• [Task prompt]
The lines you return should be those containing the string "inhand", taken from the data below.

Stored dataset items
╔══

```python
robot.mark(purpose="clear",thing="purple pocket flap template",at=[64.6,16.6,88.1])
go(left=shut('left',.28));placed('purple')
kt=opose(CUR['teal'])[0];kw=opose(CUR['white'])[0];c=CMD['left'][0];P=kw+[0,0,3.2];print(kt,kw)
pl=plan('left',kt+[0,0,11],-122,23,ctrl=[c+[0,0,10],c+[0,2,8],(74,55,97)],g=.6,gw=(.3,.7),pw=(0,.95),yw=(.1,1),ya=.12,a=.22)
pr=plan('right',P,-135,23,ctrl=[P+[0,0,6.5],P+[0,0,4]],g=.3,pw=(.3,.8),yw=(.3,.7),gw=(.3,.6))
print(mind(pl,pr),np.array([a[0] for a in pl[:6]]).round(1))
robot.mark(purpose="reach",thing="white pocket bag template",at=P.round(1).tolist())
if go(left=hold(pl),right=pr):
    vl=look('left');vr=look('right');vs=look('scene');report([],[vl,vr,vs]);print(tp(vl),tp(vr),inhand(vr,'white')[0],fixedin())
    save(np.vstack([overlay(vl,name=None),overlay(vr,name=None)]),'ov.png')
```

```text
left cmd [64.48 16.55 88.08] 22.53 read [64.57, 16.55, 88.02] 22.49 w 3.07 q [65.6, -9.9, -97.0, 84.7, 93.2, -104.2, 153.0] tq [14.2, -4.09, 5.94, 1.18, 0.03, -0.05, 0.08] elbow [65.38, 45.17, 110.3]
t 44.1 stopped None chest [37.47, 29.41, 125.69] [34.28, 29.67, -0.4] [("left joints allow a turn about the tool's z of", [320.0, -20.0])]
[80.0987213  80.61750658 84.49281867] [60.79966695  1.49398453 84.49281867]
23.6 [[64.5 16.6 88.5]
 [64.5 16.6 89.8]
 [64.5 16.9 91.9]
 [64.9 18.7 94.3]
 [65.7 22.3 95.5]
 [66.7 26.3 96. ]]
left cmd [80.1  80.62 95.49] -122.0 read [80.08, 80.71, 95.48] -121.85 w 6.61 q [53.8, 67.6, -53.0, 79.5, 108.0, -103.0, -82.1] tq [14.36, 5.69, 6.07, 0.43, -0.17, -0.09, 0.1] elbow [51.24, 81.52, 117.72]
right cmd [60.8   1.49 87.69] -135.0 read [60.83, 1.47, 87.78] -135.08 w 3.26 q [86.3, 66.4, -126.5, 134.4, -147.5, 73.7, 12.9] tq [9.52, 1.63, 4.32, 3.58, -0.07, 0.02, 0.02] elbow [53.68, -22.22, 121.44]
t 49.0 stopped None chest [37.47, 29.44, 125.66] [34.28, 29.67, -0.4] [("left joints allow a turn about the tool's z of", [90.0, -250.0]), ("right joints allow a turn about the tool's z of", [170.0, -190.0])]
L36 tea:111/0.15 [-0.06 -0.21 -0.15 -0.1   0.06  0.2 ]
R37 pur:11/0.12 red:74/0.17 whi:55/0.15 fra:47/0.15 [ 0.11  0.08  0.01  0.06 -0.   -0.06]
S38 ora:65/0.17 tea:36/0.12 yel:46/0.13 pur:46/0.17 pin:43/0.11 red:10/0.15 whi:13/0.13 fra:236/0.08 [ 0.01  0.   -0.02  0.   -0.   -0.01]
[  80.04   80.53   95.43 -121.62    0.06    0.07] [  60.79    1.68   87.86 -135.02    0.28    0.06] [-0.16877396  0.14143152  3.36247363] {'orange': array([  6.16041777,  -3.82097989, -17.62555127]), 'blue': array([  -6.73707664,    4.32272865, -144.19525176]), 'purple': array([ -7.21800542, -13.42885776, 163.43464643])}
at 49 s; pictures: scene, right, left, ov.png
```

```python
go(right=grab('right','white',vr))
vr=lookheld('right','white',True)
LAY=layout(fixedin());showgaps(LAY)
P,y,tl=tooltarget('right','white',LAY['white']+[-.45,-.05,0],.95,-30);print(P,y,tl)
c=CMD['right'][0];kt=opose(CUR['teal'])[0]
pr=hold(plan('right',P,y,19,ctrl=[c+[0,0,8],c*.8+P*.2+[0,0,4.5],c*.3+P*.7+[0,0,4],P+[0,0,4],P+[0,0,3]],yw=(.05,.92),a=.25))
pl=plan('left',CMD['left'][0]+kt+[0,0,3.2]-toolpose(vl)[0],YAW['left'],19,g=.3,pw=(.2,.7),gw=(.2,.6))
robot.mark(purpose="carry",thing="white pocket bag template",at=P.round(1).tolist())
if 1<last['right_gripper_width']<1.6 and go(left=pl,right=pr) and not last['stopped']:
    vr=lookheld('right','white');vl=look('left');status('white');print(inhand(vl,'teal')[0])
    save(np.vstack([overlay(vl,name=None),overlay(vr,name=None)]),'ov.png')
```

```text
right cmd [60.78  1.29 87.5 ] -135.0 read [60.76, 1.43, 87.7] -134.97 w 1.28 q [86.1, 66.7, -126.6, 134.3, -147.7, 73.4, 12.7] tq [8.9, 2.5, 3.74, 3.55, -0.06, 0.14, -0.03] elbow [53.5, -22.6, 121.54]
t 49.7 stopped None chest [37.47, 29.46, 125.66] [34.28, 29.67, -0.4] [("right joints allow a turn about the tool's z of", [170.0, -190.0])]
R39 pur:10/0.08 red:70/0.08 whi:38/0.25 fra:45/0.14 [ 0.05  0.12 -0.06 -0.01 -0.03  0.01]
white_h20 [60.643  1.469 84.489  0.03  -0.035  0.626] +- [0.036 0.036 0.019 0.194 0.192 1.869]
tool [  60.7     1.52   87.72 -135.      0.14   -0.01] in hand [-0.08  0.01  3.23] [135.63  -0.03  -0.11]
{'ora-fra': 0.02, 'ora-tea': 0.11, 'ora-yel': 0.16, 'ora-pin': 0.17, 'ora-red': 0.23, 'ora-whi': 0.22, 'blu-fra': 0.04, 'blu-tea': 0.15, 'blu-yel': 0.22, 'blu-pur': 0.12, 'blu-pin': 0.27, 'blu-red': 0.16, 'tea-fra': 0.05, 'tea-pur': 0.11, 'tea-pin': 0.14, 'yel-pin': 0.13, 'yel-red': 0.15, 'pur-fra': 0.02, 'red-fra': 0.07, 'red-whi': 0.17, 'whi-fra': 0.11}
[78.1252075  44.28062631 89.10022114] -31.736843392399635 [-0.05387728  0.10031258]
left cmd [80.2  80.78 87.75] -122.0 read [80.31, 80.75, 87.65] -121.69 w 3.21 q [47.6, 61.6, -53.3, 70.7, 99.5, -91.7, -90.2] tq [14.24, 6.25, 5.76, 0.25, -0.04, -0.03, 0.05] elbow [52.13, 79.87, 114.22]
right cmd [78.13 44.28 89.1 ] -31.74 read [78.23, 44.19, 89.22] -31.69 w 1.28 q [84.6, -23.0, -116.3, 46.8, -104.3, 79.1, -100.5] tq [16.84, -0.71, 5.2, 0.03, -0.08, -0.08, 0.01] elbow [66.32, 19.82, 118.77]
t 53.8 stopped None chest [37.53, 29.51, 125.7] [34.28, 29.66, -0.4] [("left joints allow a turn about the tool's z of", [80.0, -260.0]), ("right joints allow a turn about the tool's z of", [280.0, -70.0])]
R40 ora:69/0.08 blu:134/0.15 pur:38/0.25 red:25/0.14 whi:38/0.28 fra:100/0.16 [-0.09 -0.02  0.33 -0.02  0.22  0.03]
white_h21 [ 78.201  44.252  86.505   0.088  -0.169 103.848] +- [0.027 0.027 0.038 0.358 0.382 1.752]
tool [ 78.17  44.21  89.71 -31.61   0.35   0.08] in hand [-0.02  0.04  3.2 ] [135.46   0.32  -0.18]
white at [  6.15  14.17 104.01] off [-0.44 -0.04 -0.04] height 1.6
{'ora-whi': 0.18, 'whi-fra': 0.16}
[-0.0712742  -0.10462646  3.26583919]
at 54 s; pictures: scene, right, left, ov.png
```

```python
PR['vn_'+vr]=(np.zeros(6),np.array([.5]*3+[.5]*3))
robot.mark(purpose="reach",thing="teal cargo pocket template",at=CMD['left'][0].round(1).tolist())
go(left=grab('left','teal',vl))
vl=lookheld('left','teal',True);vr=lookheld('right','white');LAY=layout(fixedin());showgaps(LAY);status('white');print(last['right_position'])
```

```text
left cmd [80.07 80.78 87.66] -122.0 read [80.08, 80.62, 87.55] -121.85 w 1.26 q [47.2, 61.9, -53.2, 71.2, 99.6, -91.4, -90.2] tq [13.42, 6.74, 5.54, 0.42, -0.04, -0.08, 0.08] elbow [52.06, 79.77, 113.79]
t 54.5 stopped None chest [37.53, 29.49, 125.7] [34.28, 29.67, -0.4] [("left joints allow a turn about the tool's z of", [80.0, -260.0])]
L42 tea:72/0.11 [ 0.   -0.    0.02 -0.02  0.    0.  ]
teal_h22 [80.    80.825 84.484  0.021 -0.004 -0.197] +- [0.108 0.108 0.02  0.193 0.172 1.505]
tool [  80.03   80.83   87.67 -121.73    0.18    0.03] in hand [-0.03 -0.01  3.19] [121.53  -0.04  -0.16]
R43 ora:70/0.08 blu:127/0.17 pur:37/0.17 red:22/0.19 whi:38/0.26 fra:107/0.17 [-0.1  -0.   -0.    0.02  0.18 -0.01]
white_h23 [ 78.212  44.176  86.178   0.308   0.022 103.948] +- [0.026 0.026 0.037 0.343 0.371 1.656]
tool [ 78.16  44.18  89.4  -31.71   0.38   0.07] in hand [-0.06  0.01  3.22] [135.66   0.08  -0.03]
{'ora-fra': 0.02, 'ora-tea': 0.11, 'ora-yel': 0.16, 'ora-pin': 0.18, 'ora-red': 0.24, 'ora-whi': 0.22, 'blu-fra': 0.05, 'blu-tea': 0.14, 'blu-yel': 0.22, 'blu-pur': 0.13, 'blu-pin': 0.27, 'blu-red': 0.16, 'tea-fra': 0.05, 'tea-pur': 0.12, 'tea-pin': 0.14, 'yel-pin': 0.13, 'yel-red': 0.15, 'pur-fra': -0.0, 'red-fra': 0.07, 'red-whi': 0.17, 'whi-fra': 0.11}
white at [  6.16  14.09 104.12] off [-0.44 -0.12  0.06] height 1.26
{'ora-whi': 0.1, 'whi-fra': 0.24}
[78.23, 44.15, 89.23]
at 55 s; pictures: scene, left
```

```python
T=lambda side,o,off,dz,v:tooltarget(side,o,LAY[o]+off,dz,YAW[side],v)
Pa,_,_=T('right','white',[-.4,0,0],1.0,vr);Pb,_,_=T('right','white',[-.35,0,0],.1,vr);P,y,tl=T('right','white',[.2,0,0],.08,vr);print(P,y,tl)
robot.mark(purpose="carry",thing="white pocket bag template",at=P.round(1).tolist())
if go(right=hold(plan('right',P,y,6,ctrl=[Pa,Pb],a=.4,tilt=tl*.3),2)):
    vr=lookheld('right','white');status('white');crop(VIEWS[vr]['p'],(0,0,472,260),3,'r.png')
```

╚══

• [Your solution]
    vl=look('left');vr=look('right');vs=look('scene');report([],[vl,vr,vs]);print(tp(vl),tp(vr),inhand(vr,'white')[0],fixedin())
    vr=lookheld('right','white');vl=look('left');status('white');print(inhand(vl,'teal')[0])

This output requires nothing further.